We speak as the proud Scotsman is stuck at San Francisco Airport waiting for a plane to Inchon, South Korea, where he is currently building his first course in Asia. Two years ago Kidd told writer John Strawn he would be attempting to target new markets, such as Asia, from his base in the U.S. In an interview with Golf Digest earlier this year, however, Kidd said he had no interest in working in that part of the world, especially China, saying "every man and his dog" was there and that he wasn't particularly interested in the sort of jobs developers were offering.

16th Hole at Bandon Dunes (Photo by Wood Sabold)

Business is business, however, and with so little design work available in the U.S., Kidd took the plunge and has, in fact, been pleasantly surprised by the level of sophistication and golf knowledge he has encountered.

"I know there will be a few very grand projects like Mission Hills Hainan, where size is everything and where the courses are extremely expensive to construct and maintain, but I think they are beginning to understand about restricting water and chemical use over there," he says. "They recognize the typical country club excesses probably can't work in most situations, and that they can't all aspire to be like Augusta National."

Kidd is now optimistic about golf in Asia to the point of talking about the possibility of a second "Golden Age" with the likes of Tom Doak, Bill Coore and Ben Crenshaw, Gil Hanse, Kyle Phillips and himself building great courses on the other side of the Pacific with relatively small budgets . . . should they wish to.

"If another Golden Age was to happen, it certainly wouldn't be in the U.S.," he says. "The patient is all but dead in America.

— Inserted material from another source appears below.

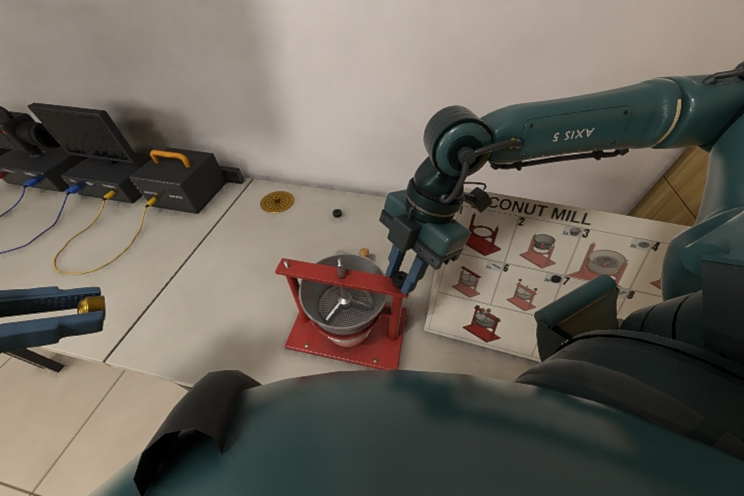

Everything is real estate-based and the sort of big-budget facilities we saw open throughout the '90s and first part of this century won't be coming back any time soon. What courses are built in the U.S. in future will be, at least should be, determined by demographics and demand, not the whims of affluent developers."

Huntsman Springs

At His Creative Best

In 2009, Kidd was fortunate enough to work for one of America's most affluent people, although it should be pointed Jon Huntsman isn't your typical developer and the creation of his course in Driggs, Idaho, wasn't motivated by a selfish need to top any rankings or supplement his income.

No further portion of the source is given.